14. De aangewezen weg om een vermeend recht op een verblijfsvergunning op grond van de Regeling geldend te maken is het indienen van een daartoe strekkende aanvraag. Verweerder is gehouden om daarop een besluit te nemen. Het argument dat een dergelijke aanvraag bij voorbaat zinloos is (en onnodig belastend) volgt de rechtbank niet.
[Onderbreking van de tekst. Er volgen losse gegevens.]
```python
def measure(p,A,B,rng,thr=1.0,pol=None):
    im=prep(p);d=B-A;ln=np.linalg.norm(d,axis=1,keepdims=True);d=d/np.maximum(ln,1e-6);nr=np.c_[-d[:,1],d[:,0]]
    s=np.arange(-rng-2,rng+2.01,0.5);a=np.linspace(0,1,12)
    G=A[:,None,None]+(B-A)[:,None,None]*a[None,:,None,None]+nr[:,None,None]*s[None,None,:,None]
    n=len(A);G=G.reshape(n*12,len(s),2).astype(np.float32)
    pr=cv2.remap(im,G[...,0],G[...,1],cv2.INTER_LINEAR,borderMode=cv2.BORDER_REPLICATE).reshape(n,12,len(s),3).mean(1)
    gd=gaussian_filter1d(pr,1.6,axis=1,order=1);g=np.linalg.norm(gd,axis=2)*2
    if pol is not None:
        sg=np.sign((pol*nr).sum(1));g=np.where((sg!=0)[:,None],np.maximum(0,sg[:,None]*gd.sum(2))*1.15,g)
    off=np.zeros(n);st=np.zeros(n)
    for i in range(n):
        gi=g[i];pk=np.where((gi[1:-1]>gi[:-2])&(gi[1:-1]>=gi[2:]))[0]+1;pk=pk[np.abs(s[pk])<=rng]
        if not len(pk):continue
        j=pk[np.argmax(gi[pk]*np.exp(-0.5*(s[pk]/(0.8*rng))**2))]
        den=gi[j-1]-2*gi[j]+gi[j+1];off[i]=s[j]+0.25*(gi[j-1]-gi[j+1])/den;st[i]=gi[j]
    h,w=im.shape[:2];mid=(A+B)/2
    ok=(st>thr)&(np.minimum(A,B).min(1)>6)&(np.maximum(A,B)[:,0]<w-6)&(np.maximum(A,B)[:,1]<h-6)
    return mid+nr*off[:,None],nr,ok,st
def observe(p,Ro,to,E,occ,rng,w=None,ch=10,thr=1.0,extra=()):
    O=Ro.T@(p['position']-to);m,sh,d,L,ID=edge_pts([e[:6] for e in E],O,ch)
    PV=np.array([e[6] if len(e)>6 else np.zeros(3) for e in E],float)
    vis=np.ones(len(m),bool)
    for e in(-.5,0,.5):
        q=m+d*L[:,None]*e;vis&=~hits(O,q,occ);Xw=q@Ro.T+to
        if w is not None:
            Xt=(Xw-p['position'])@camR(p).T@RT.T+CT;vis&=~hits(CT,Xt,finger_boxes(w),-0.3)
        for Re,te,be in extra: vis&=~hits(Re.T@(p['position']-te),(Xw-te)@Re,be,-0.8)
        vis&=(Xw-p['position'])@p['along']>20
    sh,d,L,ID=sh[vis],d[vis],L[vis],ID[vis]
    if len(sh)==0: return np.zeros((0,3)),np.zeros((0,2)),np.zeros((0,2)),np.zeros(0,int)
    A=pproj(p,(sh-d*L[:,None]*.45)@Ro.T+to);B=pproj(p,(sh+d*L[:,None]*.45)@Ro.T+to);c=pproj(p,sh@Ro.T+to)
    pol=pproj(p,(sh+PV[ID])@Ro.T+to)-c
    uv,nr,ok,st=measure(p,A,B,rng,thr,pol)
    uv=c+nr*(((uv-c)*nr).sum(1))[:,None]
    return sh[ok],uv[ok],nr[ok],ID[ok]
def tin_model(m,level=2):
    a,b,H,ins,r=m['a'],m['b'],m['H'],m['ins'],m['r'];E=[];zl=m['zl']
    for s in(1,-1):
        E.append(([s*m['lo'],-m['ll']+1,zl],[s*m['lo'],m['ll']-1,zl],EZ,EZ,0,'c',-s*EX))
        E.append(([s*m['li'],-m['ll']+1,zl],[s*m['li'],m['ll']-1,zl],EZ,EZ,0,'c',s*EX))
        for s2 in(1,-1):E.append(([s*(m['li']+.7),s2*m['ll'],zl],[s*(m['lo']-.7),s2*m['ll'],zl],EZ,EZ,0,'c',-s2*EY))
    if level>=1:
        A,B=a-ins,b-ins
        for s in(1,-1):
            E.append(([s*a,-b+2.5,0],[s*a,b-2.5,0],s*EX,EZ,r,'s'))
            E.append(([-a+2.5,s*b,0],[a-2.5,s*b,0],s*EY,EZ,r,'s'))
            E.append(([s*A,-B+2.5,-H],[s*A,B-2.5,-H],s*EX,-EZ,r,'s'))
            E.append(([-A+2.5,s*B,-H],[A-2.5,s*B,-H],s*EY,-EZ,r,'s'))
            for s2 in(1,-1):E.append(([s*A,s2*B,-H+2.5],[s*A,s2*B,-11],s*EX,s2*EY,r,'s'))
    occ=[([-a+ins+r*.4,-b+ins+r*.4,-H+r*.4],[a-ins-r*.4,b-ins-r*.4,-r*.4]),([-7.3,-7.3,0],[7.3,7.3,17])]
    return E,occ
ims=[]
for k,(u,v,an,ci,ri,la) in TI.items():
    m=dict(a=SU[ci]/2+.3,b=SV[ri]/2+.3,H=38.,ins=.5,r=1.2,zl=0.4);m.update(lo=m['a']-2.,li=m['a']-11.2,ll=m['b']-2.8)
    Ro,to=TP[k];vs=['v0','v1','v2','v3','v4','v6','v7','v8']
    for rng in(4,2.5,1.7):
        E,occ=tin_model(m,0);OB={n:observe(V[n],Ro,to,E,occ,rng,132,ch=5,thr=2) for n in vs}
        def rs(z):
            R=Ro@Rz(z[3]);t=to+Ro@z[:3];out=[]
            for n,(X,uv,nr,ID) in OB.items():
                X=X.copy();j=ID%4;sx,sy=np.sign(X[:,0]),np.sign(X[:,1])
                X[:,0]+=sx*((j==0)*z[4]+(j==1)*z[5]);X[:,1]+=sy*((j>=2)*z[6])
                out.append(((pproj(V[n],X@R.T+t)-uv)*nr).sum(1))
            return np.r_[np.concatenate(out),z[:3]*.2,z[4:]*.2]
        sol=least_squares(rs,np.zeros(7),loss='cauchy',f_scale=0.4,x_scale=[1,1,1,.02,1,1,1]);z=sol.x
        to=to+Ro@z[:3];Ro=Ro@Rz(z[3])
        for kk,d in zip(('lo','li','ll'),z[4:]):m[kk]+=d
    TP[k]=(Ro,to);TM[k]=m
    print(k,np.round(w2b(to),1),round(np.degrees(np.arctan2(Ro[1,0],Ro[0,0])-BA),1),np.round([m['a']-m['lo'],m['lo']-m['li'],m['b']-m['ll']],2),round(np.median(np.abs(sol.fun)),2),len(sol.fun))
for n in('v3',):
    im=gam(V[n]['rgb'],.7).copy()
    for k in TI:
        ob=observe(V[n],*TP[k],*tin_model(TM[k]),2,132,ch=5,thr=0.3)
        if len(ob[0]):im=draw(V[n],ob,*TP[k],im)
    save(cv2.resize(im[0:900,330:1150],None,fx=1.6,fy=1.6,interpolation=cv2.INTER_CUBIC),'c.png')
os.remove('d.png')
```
Desgevraagd heeft de gemachtigde van verweerder ter zitting meegedeeld dat bij een dergelijke aanvraag leges betaald zullen moeten worden en dat in beginsel het vereiste van het bezit van een geldige machtiging tot voorlopig verblijf (mvv) zal worden tegengeworpen evenals dat het geval is bij willekeurig elke andere aanvraag om een verblijfsvergunning. Indien echter de aanvraag wordt onderbouwd met argumenten op grond waarvan de vreemdeling meent dat hij voldoet aan alle gestelde voorwaarden èn onder verwijzing naar het gelijkheidsbeginsel een beroep wordt gedaan op vrijstelling van het mvv-vereiste, dan zal daarop door verweerder een gemotiveerd besluit moeten worden genomen met daarin een beoordeling of de vreemdeling voldoet aan de voorwaarden van de Regeling. Indien, zo is door de gemachtigde van verweerder ter zitting uitdrukkelijk bevestigd, bij die beoordeling mocht blijken dat de vreemdeling voldoet aan de bedoelde voorwaarden zal alsnog vrijstelling worden verleend van het mvv-vereiste en zullen de leges worden terugbetaald. In het andere geval wordt weliswaar het mvv-vereiste gehandhaafd maar dat gebeurt dan op basis van de uitkomst van een voorafgaande inhoudelijke beoordeling.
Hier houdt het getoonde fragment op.